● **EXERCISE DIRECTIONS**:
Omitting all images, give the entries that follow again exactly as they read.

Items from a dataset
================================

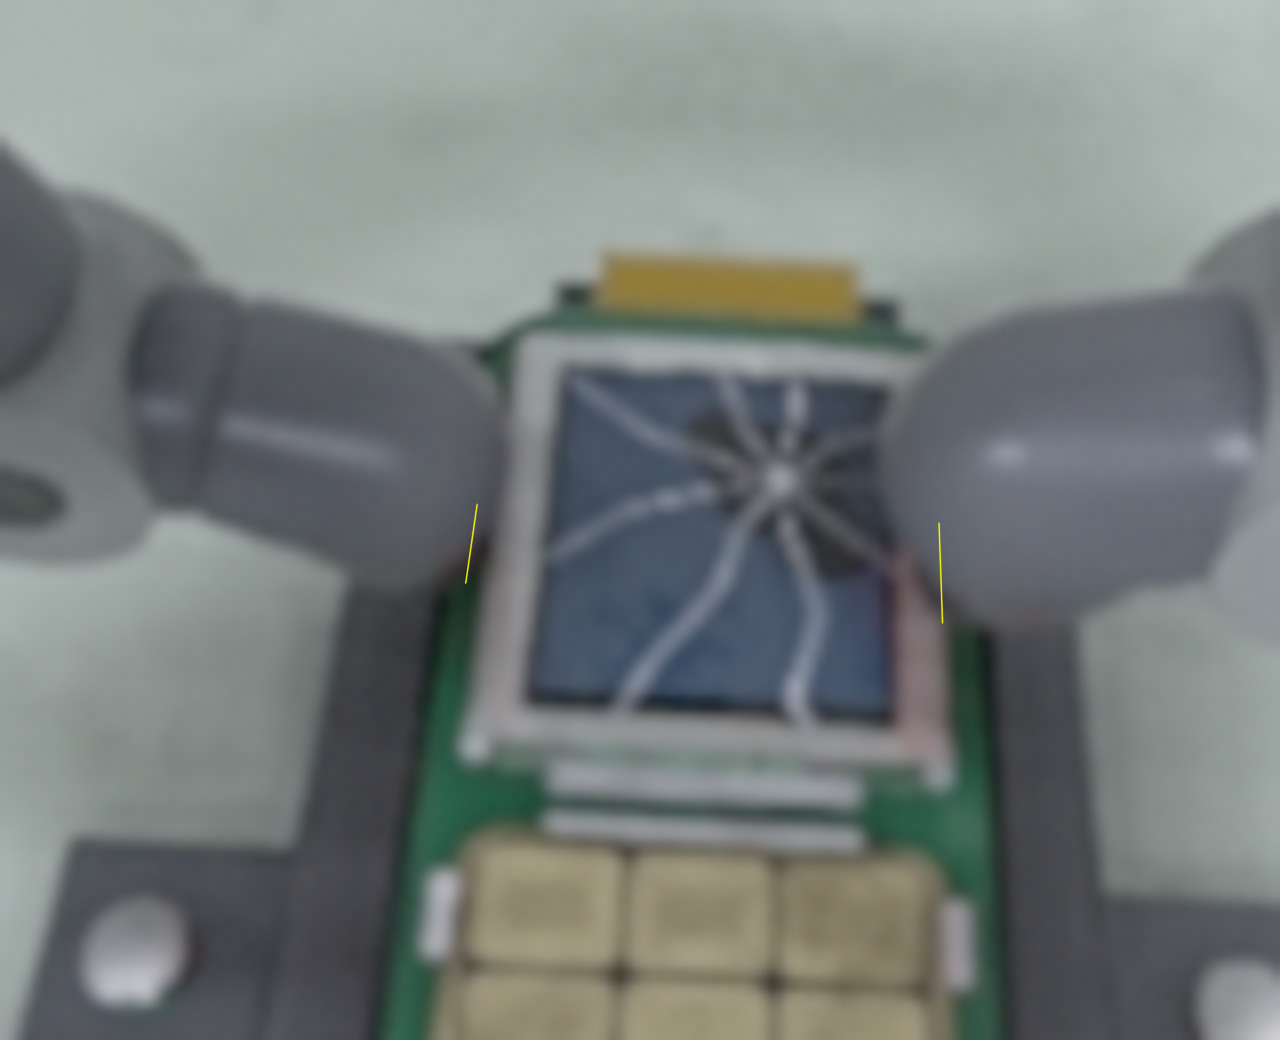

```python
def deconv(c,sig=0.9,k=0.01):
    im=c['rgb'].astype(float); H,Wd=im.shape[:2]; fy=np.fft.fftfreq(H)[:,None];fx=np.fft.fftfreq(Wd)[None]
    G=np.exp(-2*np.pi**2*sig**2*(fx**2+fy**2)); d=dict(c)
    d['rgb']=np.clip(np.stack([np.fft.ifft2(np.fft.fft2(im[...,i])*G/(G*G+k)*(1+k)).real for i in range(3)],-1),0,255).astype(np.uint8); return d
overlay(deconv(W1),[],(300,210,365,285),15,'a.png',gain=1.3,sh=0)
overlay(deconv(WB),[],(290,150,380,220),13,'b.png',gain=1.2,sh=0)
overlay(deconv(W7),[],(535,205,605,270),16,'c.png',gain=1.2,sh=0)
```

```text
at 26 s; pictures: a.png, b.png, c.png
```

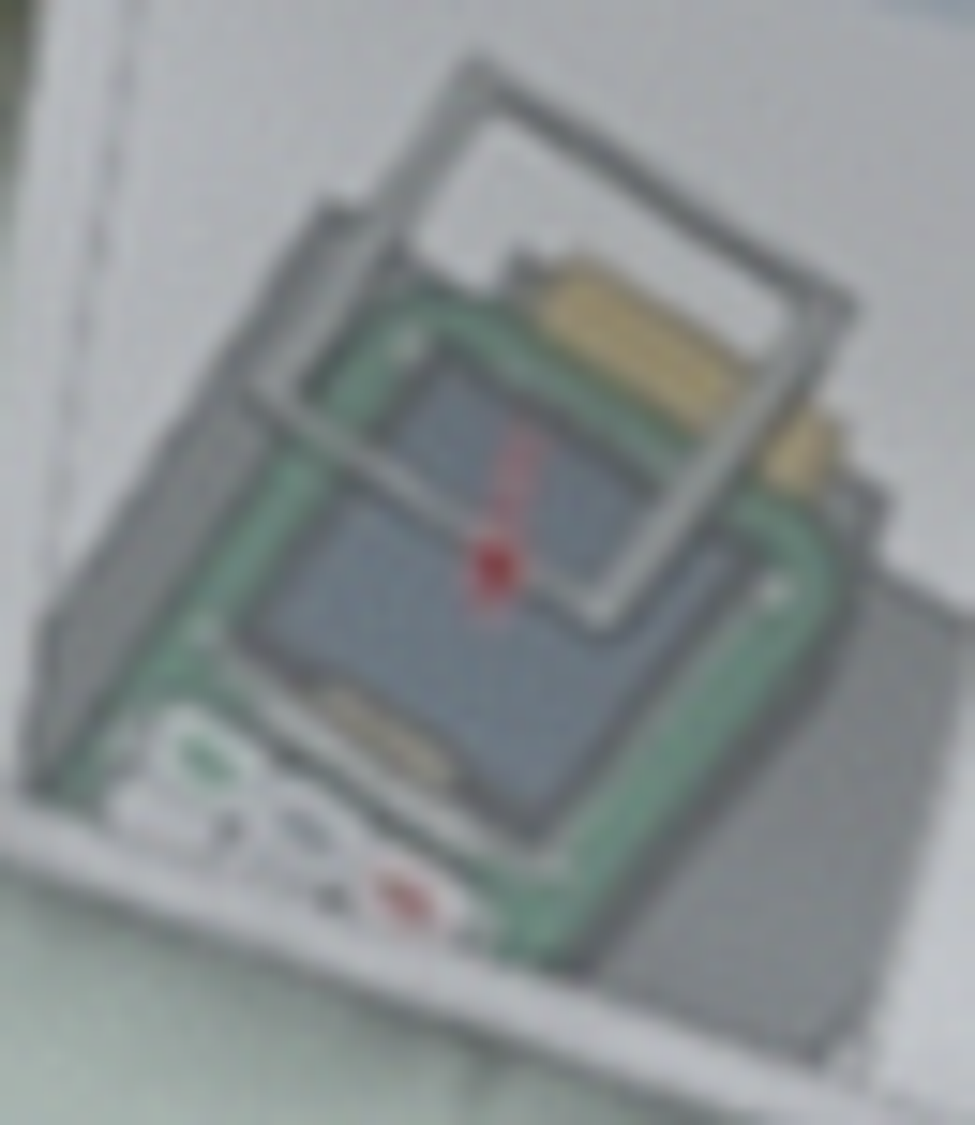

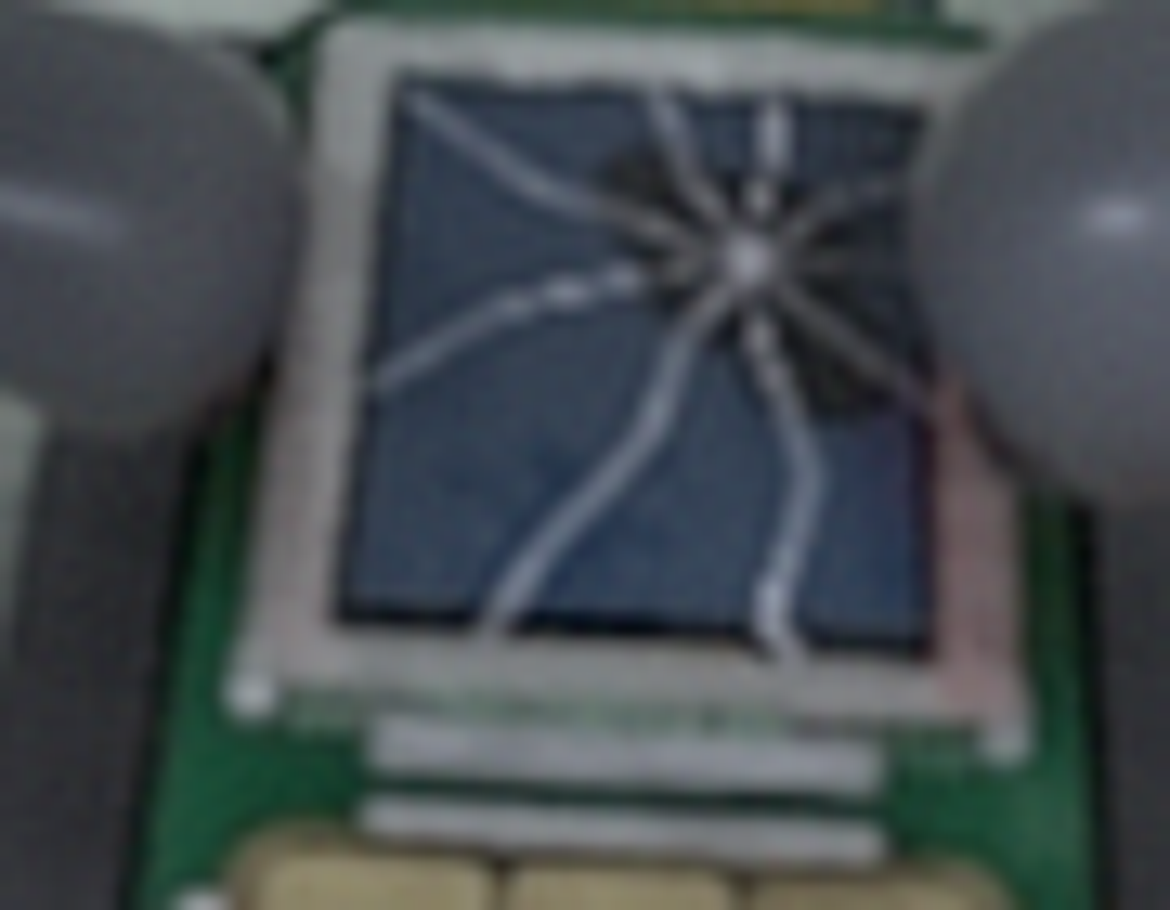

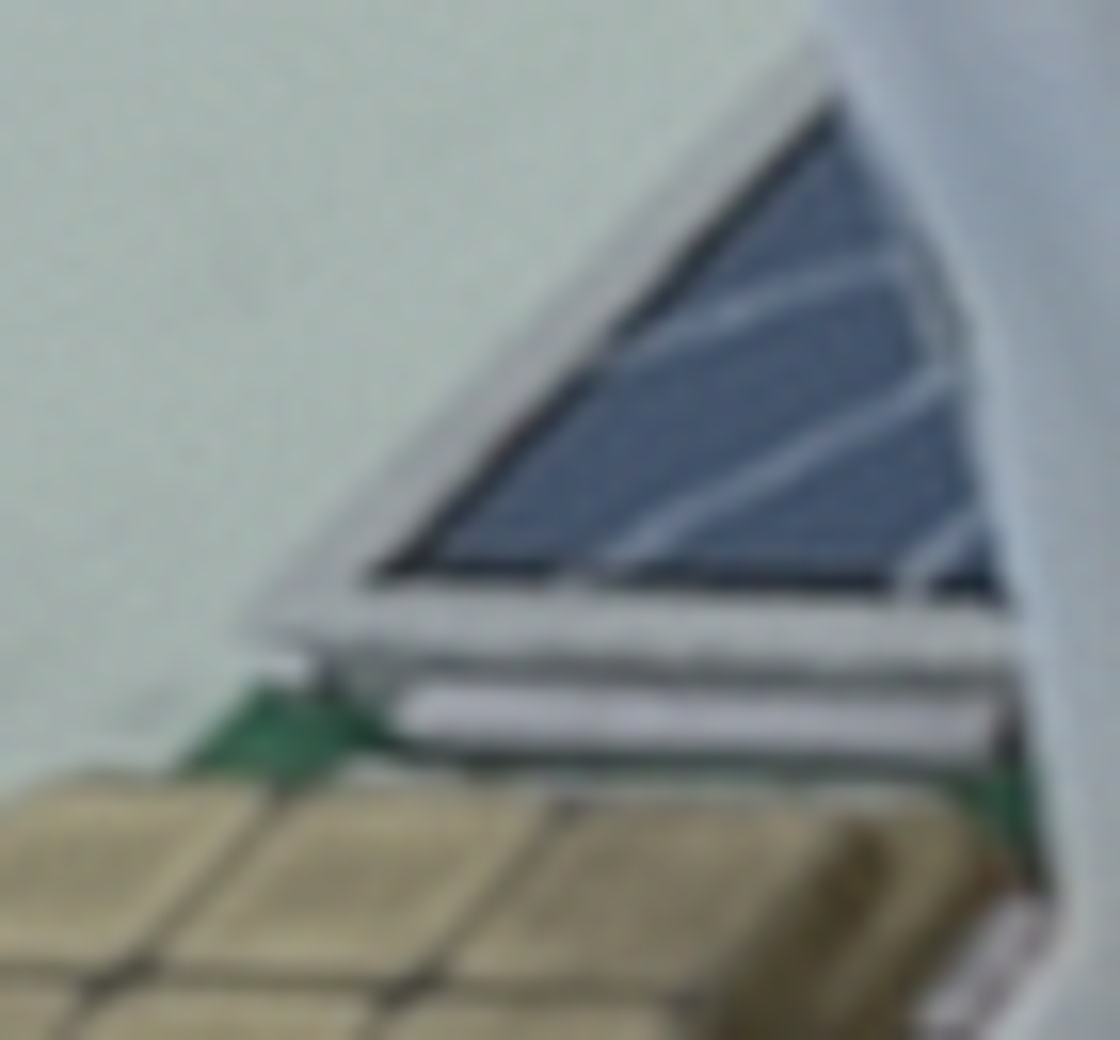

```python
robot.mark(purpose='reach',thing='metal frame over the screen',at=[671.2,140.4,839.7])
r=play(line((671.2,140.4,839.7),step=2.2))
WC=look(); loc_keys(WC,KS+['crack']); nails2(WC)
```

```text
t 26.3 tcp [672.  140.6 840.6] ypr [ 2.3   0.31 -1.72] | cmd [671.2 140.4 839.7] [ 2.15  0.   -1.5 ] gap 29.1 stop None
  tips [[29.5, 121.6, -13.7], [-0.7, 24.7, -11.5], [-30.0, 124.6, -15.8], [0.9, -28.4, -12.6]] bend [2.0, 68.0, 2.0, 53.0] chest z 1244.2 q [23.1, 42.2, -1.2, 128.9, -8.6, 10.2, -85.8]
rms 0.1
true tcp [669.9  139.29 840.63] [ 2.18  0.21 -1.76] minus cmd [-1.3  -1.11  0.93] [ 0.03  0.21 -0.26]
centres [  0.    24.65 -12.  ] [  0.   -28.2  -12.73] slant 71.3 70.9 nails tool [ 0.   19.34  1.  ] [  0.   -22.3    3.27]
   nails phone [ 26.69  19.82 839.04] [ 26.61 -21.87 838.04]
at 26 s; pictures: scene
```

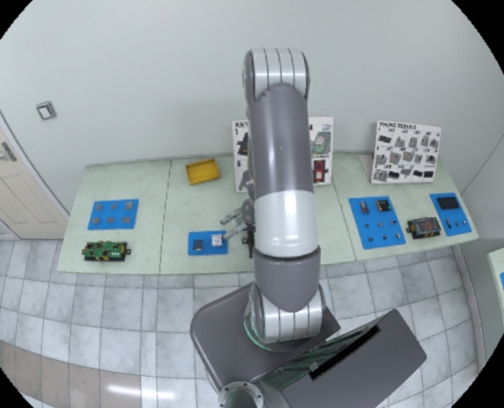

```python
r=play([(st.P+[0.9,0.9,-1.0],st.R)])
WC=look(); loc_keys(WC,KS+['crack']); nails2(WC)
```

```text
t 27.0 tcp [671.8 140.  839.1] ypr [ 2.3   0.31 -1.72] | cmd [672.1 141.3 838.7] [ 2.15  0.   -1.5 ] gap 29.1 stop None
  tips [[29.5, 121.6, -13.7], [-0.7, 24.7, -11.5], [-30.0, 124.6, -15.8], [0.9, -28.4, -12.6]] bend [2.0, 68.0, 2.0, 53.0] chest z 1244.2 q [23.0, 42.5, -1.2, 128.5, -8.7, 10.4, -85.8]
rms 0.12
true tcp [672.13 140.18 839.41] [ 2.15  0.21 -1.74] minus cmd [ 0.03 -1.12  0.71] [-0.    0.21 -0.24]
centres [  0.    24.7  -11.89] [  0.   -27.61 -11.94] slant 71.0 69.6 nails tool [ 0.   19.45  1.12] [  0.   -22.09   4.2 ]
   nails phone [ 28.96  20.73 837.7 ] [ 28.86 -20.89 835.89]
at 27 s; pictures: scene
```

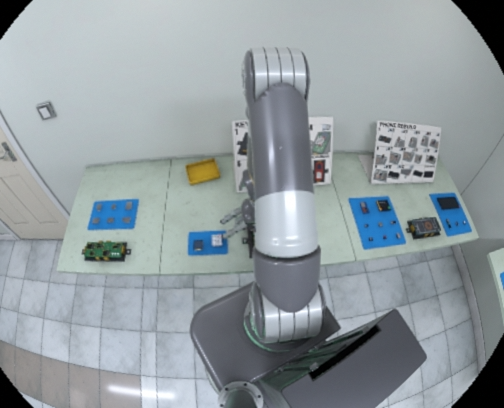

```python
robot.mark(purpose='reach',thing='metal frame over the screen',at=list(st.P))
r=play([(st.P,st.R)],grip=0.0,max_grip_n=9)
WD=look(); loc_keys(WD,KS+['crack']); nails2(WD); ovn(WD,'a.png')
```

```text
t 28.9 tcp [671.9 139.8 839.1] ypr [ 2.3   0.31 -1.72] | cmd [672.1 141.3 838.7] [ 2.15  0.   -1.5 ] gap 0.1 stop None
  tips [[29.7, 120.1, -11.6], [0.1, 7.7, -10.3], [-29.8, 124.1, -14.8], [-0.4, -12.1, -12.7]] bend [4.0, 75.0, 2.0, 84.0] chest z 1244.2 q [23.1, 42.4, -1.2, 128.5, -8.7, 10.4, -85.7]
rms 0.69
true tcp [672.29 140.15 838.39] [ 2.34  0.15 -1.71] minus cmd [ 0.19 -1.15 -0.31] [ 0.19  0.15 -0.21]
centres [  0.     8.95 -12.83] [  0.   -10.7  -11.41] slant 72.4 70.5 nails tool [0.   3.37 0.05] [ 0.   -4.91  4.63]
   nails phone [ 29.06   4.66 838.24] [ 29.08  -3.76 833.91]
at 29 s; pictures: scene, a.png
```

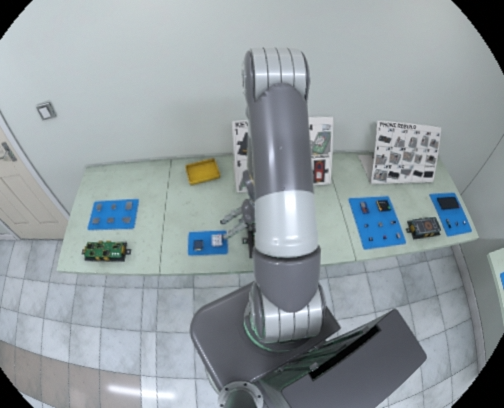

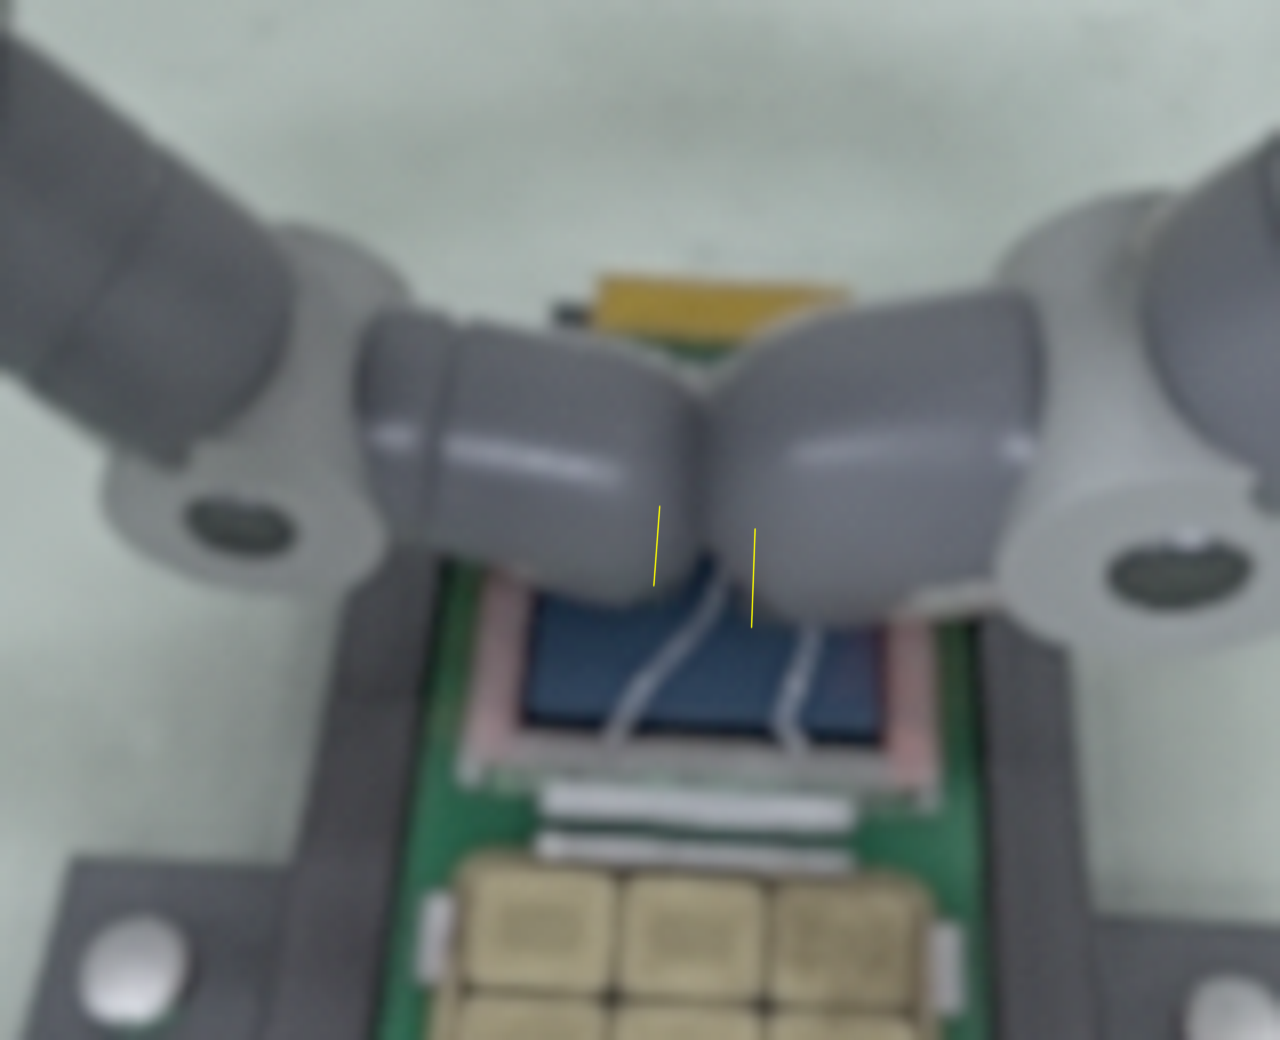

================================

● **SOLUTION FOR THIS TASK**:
```python
def deconv(c,sig=0.9,k=0.01):
    im=c['rgb'].astype(float); H,Wd=im.shape[:2]; fy=np.fft.fftfreq(H)[:,None];fx=np.fft.fftfreq(Wd)[None]
    G=np.exp(-2*np.pi**2*sig**2*(fx**2+fy**2)); d=dict(c)
    d['rgb']=np.clip(np.stack([np.fft.ifft2(np.fft.fft2(im[...,i])*G/(G*G+k)*(1+k)).real for i in range(3)],-1),0,255).astype(np.uint8); return d
overlay(deconv(W1),[],(300,210,365,285),15,'a.png',gain=1.3,sh=0)
overlay(deconv(WB),[],(290,150,380,220),13,'b.png',gain=1.2,sh=0)
overlay(deconv(W7),[],(535,205,605,270),16,'c.png',gain=1.2,sh=0)
```

```text
at 26 s; pictures: a.png, b.png, c.png
```




```python
robot.mark(purpose='reach',thing='metal frame over the screen',at=[671.2,140.4,839.7])
r=play(line((671.2,140.4,839.7),step=2.2))
WC=look(); loc_keys(WC,KS+['crack']); nails2(WC)
```

```text
t 26.3 tcp [672.  140.6 840.6] ypr [ 2.3   0.31 -1.72] | cmd [671.2 140.4 839.7] [ 2.15  0.   -1.5 ] gap 29.1 stop None
  tips [[29.5, 121.6, -13.7], [-0.7, 24.7, -11.5], [-30.0, 124.6, -15.8], [0.9, -28.4, -12.6]] bend [2.0, 68.0, 2.0, 53.0] chest z 1244.2 q [23.1, 42.2, -1.2, 128.9, -8.6, 10.2, -85.8]
rms 0.1
true tcp [669.9  139.29 840.63] [ 2.18  0.21 -1.76] minus cmd [-1.3  -1.11  0.93] [ 0.03  0.21 -0.26]
centres [  0.    24.65 -12.  ] [  0.   -28.2  -12.73] slant 71.3 70.9 nails tool [ 0.   19.34  1.  ] [  0.   -22.3    3.27]
   nails phone [ 26.69  19.82 839.04] [ 26.61 -21.87 838.04]
at 26 s; pictures: scene
```


```python
r=play([(st.P+[0.9,0.9,-1.0],st.R)])
WC=look(); loc_keys(WC,KS+['crack']); nails2(WC)
```

```text
t 27.0 tcp [671.8 140.  839.1] ypr [ 2.3   0.31 -1.72] | cmd [672.1 141.3 838.7] [ 2.15  0.   -1.5 ] gap 29.1 stop None
  tips [[29.5, 121.6, -13.7], [-0.7, 24.7, -11.5], [-30.0, 124.6, -15.8], [0.9, -28.4, -12.6]] bend [2.0, 68.0, 2.0, 53.0] chest z 1244.2 q [23.0, 42.5, -1.2, 128.5, -8.7, 10.4, -85.8]
rms 0.12
true tcp [672.13 140.18 839.41] [ 2.15  0.21 -1.74] minus cmd [ 0.03 -1.12  0.71] [-0.    0.21 -0.24]
centres [  0.    24.7  -11.89] [  0.   -27.61 -11.94] slant 71.0 69.6 nails tool [ 0.   19.45  1.12] [  0.   -22.09   4.2 ]
   nails phone [ 28.96  20.73 837.7 ] [ 28.86 -20.89 835.89]
at 27 s; pictures: scene
```


```python
robot.mark(purpose='reach',thing='metal frame over the screen',at=list(st.P))
r=play([(st.P,st.R)],grip=0.0,max_grip_n=9)
WD=look(); loc_keys(WD,KS+['crack']); nails2(WD); ovn(WD,'a.png')
```

```text
t 28.9 tcp [671.9 139.8 839.1] ypr [ 2.3   0.31 -1.72] | cmd [672.1 141.3 838.7] [ 2.15  0.   -1.5 ] gap 0.1 stop None
  tips [[29.7, 120.1, -11.6], [0.1, 7.7, -10.3], [-29.8, 124.1, -14.8], [-0.4, -12.1, -12.7]] bend [4.0, 75.0, 2.0, 84.0] chest z 1244.2 q [23.1, 42.4, -1.2, 128.5, -8.7, 10.4, -85.7]
rms 0.69
true tcp [672.29 140.15 838.39] [ 2.34  0.15 -1.71] minus cmd [ 0.19 -1.15 -0.31] [ 0.19  0.15 -0.21]
centres [  0.     8.95 -12.83] [  0.   -10.7  -11.41] slant 72.4 70.5 nails tool [0.   3.37 0.05] [ 0.   -4.91  4.63]
   nails phone [ 29.06   4.66 838.24] [ 29.08  -3.76 833.91]
at 29 s; pictures: scene, a.png
```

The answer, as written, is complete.